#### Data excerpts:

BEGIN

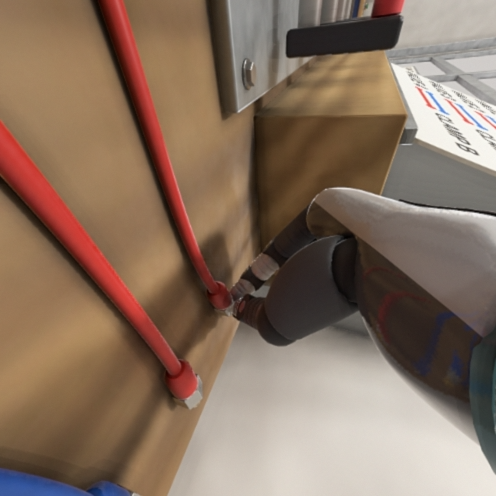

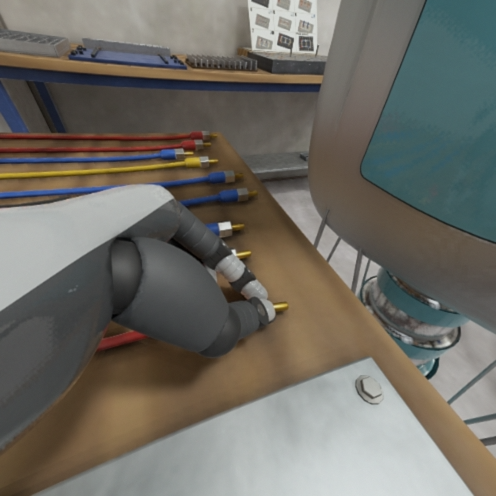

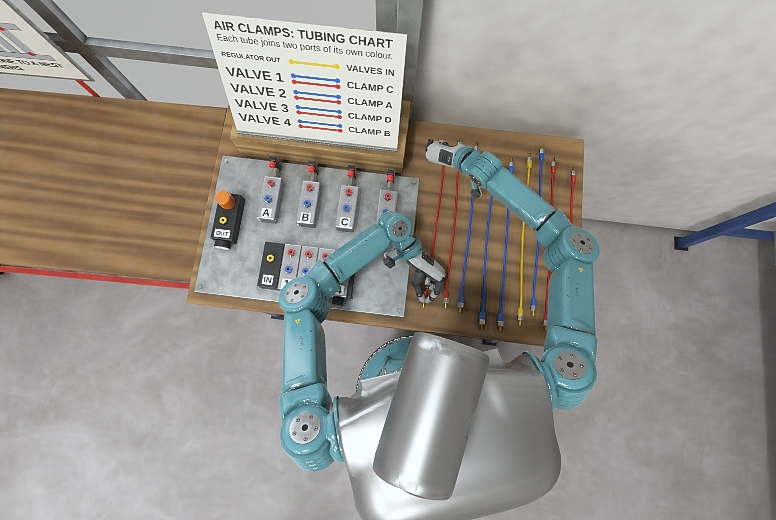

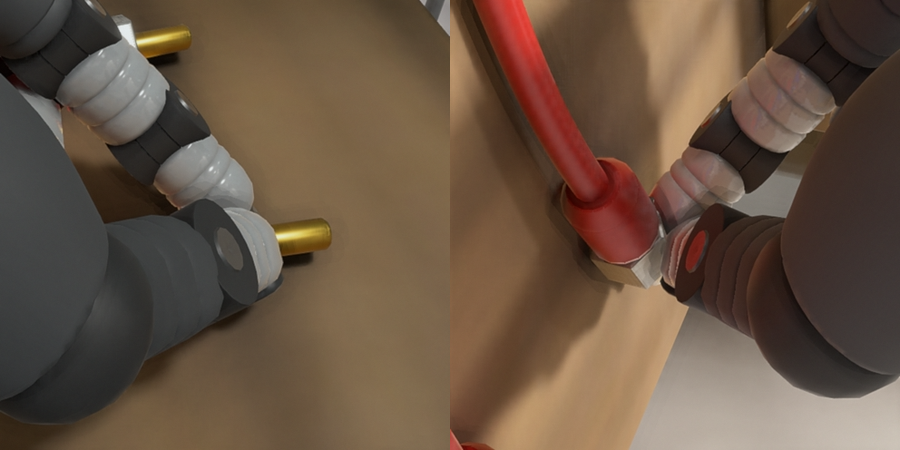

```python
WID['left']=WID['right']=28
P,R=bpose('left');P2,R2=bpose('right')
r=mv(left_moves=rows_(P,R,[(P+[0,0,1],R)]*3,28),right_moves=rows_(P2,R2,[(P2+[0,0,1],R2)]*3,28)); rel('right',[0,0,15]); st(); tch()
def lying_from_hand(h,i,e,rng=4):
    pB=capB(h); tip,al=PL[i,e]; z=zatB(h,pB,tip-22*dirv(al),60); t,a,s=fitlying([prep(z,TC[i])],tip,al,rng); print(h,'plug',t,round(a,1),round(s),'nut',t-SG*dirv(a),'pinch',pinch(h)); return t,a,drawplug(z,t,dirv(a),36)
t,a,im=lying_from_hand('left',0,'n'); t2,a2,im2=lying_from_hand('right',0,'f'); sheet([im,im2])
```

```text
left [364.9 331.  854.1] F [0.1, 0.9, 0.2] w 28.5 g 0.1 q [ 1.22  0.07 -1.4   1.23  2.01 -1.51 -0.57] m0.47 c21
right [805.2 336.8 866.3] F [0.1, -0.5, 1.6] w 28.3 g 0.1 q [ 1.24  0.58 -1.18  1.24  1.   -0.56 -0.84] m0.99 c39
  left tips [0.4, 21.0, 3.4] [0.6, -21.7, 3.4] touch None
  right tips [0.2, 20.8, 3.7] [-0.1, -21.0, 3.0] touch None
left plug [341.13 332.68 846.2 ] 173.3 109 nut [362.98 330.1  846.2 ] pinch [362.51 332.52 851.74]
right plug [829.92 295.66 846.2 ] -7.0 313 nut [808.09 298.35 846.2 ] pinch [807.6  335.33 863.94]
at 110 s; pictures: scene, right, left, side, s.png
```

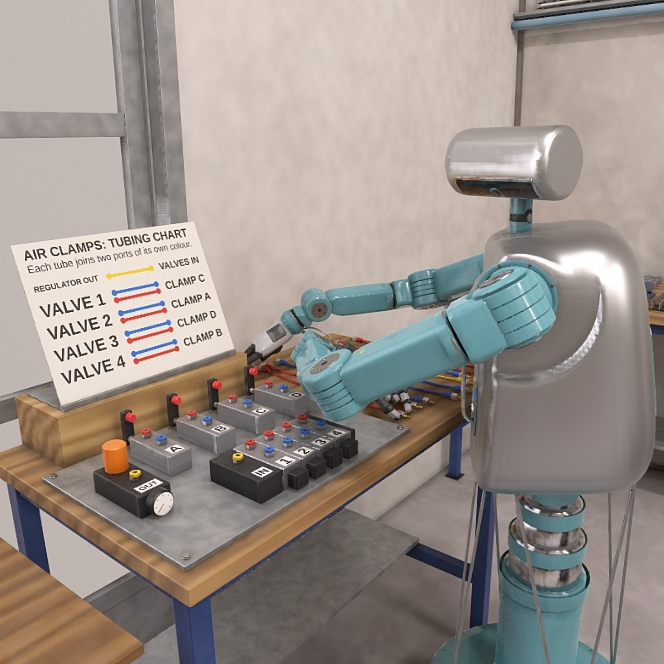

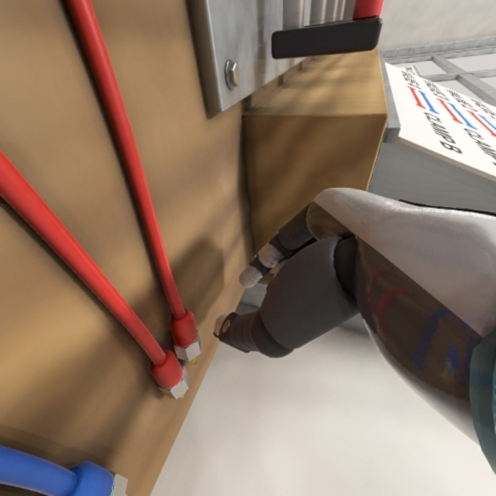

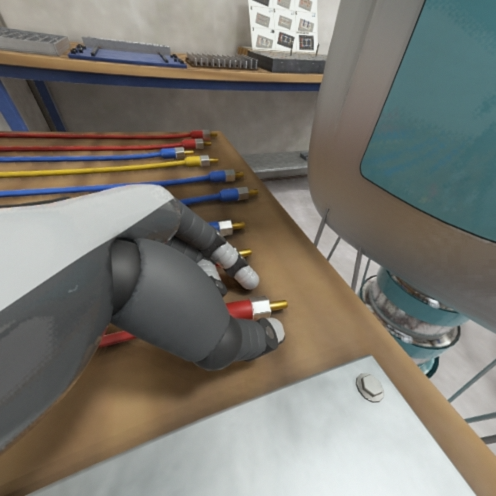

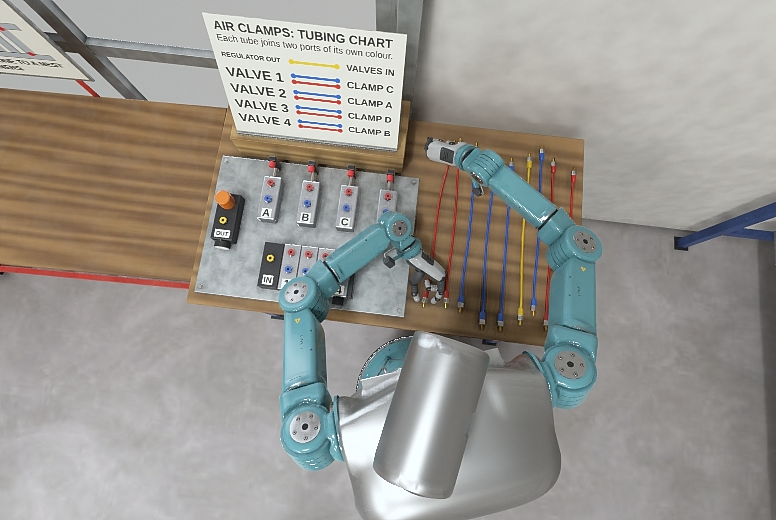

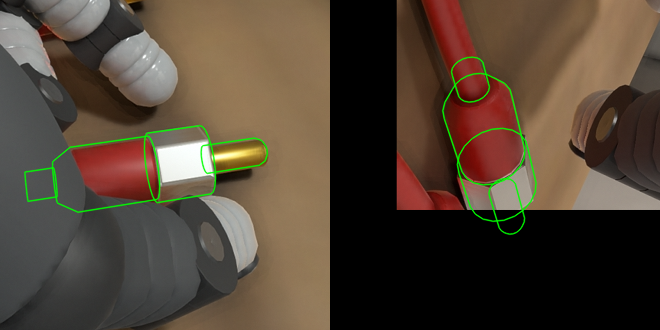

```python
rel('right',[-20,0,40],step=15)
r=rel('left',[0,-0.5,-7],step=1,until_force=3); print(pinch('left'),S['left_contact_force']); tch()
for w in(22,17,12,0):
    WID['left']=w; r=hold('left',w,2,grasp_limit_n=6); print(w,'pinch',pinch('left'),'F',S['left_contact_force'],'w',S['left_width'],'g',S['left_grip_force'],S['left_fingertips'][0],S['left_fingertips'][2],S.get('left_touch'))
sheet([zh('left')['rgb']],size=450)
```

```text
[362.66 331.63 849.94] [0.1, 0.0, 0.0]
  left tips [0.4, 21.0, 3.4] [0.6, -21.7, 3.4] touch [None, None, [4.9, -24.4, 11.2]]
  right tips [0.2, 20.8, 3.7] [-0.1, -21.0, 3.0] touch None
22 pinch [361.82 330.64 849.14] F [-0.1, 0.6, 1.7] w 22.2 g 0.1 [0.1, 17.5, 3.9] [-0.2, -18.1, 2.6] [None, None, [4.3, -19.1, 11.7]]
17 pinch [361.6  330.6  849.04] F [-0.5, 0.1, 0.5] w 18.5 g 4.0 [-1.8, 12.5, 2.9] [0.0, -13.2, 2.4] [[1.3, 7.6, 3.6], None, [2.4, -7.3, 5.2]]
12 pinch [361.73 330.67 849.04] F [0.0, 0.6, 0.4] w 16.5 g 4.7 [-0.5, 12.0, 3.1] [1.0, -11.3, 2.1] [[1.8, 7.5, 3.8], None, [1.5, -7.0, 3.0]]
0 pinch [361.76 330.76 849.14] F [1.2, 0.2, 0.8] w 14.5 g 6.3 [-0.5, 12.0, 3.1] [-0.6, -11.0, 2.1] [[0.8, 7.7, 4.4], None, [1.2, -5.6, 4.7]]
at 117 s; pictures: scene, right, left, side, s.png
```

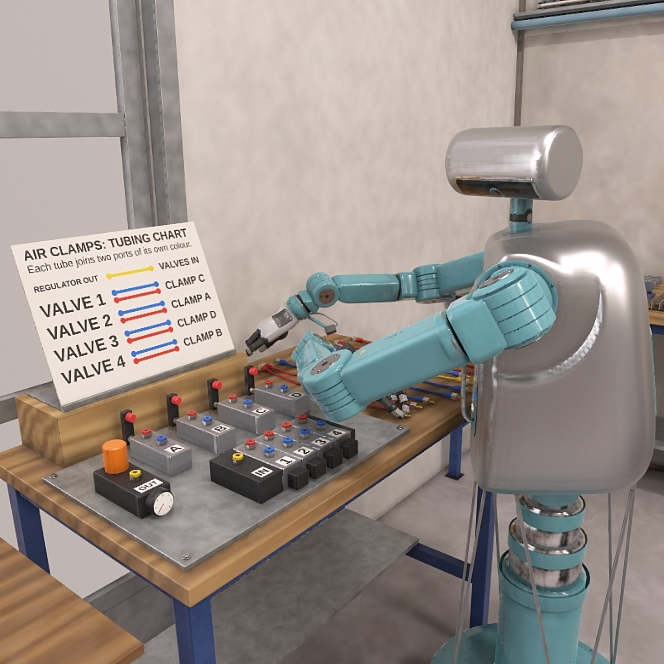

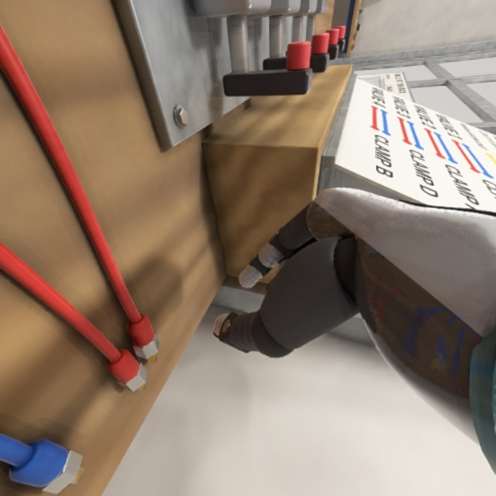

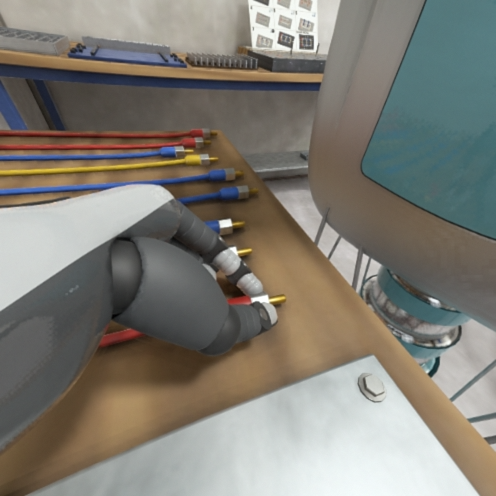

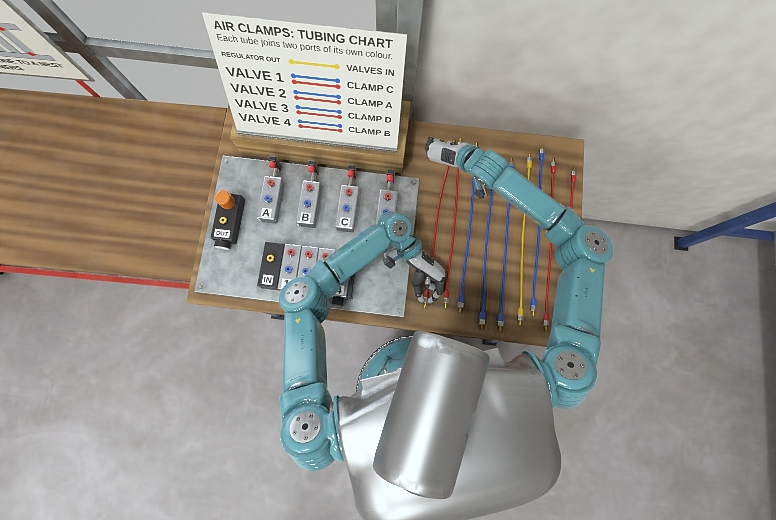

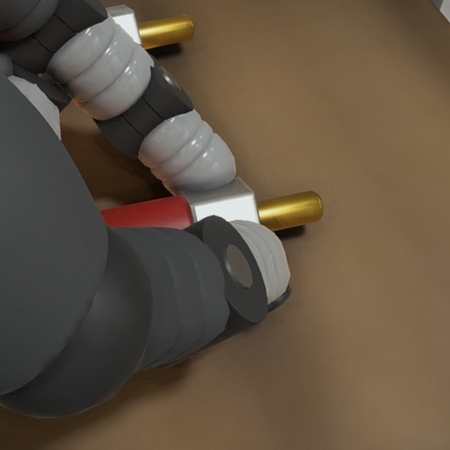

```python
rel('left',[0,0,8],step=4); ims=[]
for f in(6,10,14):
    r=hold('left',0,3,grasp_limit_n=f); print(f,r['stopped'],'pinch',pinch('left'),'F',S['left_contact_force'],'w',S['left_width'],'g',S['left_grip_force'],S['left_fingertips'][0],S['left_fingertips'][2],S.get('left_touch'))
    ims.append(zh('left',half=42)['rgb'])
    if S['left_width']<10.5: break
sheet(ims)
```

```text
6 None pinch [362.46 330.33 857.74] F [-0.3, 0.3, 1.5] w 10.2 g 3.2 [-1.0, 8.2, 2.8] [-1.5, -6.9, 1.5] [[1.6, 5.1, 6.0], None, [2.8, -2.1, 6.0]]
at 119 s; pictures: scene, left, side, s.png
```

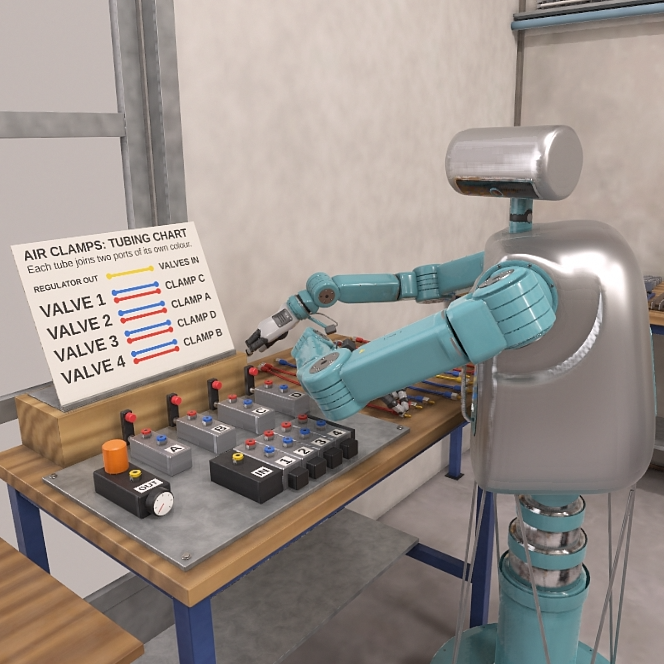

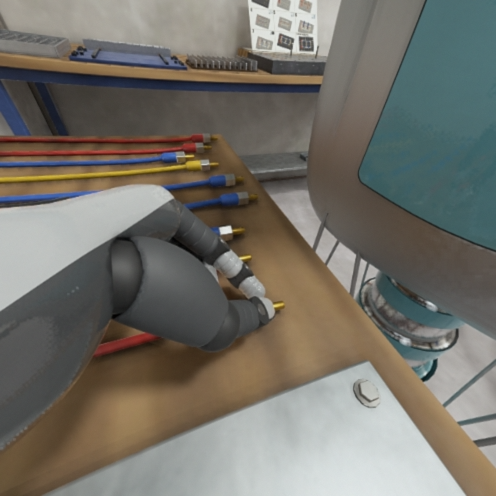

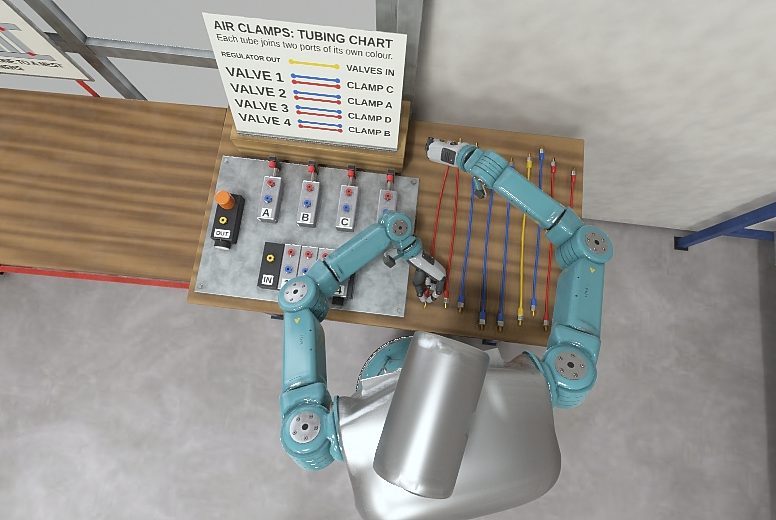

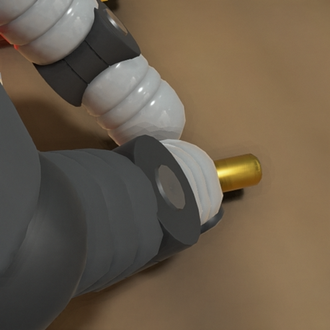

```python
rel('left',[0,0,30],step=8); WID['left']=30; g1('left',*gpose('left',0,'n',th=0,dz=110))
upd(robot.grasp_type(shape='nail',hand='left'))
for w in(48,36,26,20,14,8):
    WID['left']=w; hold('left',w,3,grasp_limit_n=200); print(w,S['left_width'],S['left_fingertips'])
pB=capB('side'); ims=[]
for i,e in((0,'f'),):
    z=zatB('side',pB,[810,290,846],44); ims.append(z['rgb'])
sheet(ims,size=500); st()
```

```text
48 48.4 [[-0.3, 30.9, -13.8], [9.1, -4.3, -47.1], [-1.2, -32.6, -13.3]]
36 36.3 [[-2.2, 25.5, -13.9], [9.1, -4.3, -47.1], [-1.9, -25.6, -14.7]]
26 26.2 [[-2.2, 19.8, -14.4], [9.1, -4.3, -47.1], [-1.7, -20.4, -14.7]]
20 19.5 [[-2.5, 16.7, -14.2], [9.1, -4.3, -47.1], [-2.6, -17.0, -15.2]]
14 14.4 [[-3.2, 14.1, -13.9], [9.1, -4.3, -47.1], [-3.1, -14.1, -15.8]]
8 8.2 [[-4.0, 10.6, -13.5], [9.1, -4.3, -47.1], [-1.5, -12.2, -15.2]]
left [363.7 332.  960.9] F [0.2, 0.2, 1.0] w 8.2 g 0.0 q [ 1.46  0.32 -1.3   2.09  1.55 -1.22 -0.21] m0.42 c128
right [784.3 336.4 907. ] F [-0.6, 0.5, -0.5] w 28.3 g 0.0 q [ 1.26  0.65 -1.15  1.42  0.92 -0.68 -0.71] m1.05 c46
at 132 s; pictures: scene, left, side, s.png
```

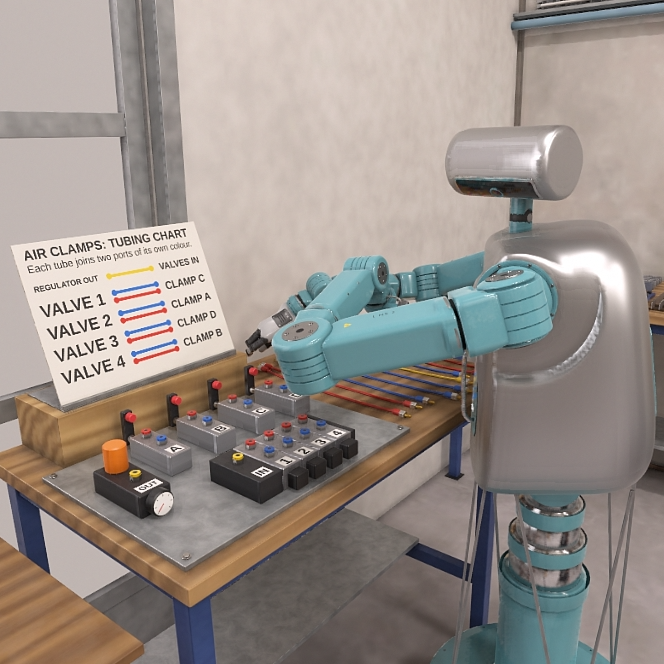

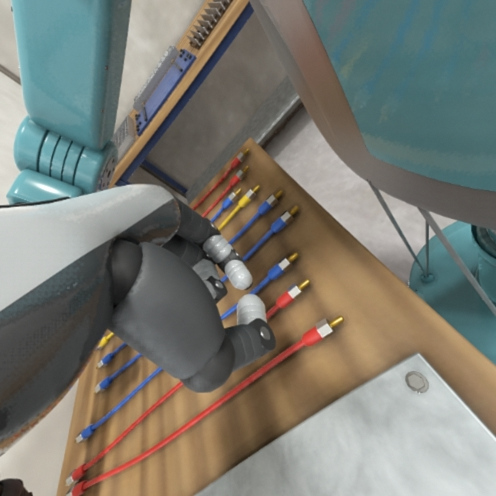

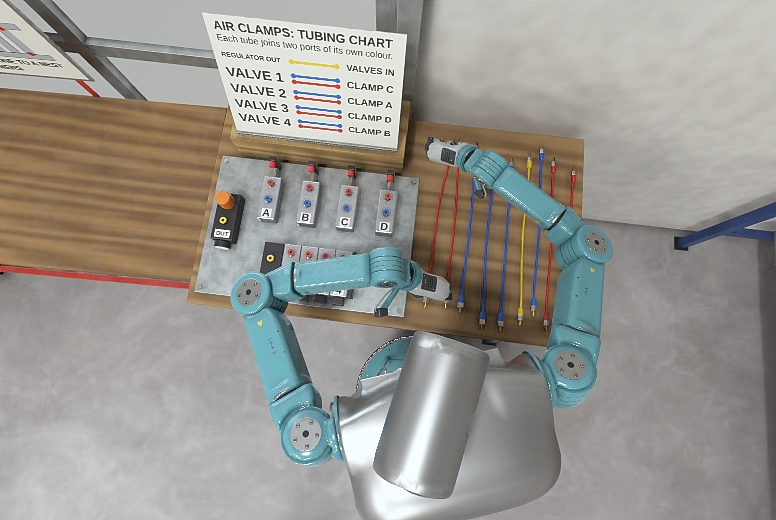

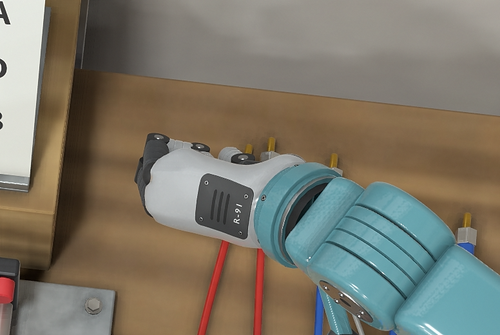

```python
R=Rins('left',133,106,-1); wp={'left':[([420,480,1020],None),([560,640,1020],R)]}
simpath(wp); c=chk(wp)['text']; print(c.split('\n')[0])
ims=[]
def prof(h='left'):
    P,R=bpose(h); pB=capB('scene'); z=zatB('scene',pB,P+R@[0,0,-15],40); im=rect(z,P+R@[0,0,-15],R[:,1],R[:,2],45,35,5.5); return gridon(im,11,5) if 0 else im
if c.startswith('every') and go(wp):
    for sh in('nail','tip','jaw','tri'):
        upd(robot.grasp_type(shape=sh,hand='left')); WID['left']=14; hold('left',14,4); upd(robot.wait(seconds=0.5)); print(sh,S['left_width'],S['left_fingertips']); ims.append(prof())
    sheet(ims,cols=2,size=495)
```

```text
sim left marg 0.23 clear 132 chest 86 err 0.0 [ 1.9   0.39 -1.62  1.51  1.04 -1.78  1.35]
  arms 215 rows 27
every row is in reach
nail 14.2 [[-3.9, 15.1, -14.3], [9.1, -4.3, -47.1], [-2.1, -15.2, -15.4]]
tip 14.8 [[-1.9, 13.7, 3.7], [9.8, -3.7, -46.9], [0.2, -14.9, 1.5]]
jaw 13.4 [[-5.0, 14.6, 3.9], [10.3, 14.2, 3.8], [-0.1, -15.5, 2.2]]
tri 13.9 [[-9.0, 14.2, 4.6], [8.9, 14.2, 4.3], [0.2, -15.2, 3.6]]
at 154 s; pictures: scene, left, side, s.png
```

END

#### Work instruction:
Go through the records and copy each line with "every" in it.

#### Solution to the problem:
if c.startswith('every') and go(wp):
every row is in reach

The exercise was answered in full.